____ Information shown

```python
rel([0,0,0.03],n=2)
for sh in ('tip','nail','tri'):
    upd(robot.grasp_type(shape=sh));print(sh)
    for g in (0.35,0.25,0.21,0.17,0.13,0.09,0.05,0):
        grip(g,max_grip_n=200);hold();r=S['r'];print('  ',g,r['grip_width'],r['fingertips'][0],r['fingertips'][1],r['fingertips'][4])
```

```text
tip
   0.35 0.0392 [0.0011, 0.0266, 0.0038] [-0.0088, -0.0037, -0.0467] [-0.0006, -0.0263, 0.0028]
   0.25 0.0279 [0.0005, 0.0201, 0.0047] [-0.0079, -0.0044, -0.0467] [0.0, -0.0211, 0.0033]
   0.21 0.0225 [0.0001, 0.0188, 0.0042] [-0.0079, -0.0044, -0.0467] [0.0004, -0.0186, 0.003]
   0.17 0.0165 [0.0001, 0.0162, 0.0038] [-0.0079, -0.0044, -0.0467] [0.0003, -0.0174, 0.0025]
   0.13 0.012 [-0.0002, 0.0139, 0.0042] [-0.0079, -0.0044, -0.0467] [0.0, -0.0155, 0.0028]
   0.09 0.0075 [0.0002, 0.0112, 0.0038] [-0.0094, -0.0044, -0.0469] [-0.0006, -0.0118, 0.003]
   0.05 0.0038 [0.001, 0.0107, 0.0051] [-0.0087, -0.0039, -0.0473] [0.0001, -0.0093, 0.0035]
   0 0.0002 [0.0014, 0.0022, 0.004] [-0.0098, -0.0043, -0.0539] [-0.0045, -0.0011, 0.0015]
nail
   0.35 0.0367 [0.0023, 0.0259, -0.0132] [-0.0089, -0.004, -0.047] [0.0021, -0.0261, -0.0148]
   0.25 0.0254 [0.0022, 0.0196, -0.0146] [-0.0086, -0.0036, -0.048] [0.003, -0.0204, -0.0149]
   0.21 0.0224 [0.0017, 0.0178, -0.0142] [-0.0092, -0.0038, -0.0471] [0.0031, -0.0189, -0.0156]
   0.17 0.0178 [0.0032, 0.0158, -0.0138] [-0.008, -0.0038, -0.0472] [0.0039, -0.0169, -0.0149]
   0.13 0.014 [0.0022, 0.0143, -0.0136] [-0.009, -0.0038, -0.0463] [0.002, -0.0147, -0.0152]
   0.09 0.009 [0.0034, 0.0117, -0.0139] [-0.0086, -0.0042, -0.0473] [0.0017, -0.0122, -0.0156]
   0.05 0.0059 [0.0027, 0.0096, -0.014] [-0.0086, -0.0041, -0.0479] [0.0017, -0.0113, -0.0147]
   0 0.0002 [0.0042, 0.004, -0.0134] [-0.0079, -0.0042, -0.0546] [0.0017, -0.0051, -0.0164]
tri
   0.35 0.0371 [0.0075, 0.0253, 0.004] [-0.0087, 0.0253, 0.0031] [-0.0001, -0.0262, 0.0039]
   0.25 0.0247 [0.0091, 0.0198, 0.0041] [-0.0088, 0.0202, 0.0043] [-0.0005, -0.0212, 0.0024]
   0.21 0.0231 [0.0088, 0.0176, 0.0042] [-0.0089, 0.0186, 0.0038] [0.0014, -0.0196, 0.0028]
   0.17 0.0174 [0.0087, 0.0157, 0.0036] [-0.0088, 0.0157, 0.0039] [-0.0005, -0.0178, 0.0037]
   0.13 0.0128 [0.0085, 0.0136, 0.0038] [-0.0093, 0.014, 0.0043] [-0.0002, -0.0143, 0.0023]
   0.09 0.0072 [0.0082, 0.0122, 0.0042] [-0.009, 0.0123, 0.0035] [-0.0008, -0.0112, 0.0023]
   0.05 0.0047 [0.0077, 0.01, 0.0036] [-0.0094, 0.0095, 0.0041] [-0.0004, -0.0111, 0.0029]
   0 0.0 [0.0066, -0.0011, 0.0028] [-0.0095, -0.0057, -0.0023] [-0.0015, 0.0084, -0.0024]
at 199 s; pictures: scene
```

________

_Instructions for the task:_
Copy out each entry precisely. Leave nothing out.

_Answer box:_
```python
rel([0,0,0.03],n=2)
for sh in ('tip','nail','tri'):
    upd(robot.grasp_type(shape=sh));print(sh)
    for g in (0.35,0.25,0.21,0.17,0.13,0.09,0.05,0):
        grip(g,max_grip_n=200);hold();r=S['r'];print('  ',g,r['grip_width'],r['fingertips'][0],r['fingertips'][1],r['fingertips'][4])
```

```text
tip
   0.35 0.0392 [0.0011, 0.0266, 0.0038] [-0.0088, -0.0037, -0.0467] [-0.0006, -0.0263, 0.0028]
   0.25 0.0279 [0.0005, 0.0201, 0.0047] [-0.0079, -0.0044, -0.0467] [0.0, -0.0211, 0.0033]
   0.21 0.0225 [0.0001, 0.0188, 0.0042] [-0.0079, -0.0044, -0.0467] [0.0004, -0.0186, 0.003]
   0.17 0.0165 [0.0001, 0.0162, 0.0038] [-0.0079, -0.0044, -0.0467] [0.0003, -0.0174, 0.0025]
   0.13 0.012 [-0.0002, 0.0139, 0.0042] [-0.0079, -0.0044, -0.0467] [0.0, -0.0155, 0.0028]
   0.09 0.0075 [0.0002, 0.0112, 0.0038] [-0.0094, -0.0044, -0.0469] [-0.0006, -0.0118, 0.003]
   0.05 0.0038 [0.001, 0.0107, 0.0051] [-0.0087, -0.0039, -0.0473] [0.0001, -0.0093, 0.0035]
   0 0.0002 [0.0014, 0.0022, 0.004] [-0.0098, -0.0043, -0.0539] [-0.0045, -0.0011, 0.0015]
nail
   0.35 0.0367 [0.0023, 0.0259, -0.0132] [-0.0089, -0.004, -0.047] [0.0021, -0.0261, -0.0148]
   0.25 0.0254 [0.0022, 0.0196, -0.0146] [-0.0086, -0.0036, -0.048] [0.003, -0.0204, -0.0149]
   0.21 0.0224 [0.0017, 0.0178, -0.0142] [-0.0092, -0.0038, -0.0471] [0.0031, -0.0189, -0.0156]
   0.17 0.0178 [0.0032, 0.0158, -0.0138] [-0.008, -0.0038, -0.0472] [0.0039, -0.0169, -0.0149]
   0.13 0.014 [0.0022, 0.0143, -0.0136] [-0.009, -0.0038, -0.0463] [0.002, -0.0147, -0.0152]
   0.09 0.009 [0.0034, 0.0117, -0.0139] [-0.0086, -0.0042, -0.0473] [0.0017, -0.0122, -0.0156]
   0.05 0.0059 [0.0027, 0.0096, -0.014] [-0.0086, -0.0041, -0.0479] [0.0017, -0.0113, -0.0147]
   0 0.0002 [0.0042, 0.004, -0.0134] [-0.0079, -0.0042, -0.0546] [0.0017, -0.0051, -0.0164]
tri
   0.35 0.0371 [0.0075, 0.0253, 0.004] [-0.0087, 0.0253, 0.0031] [-0.0001, -0.0262, 0.0039]
   0.25 0.0247 [0.0091, 0.0198, 0.0041] [-0.0088, 0.0202, 0.0043] [-0.0005, -0.0212, 0.0024]
   0.21 0.0231 [0.0088, 0.0176, 0.0042] [-0.0089, 0.0186, 0.0038] [0.0014, -0.0196, 0.0028]
   0.17 0.0174 [0.0087, 0.0157, 0.0036] [-0.0088, 0.0157, 0.0039] [-0.0005, -0.0178, 0.0037]
   0.13 0.0128 [0.0085, 0.0136, 0.0038] [-0.0093, 0.014, 0.0043] [-0.0002, -0.0143, 0.0023]
   0.09 0.0072 [0.0082, 0.0122, 0.0042] [-0.009, 0.0123, 0.0035] [-0.0008, -0.0112, 0.0023]
   0.05 0.0047 [0.0077, 0.01, 0.0036] [-0.0094, 0.0095, 0.0041] [-0.0004, -0.0111, 0.0029]
   0 0.0 [0.0066, -0.0011, 0.0028] [-0.0095, -0.0057, -0.0023] [-0.0015, 0.0084, -0.0024]
at 199 s; pictures: scene
```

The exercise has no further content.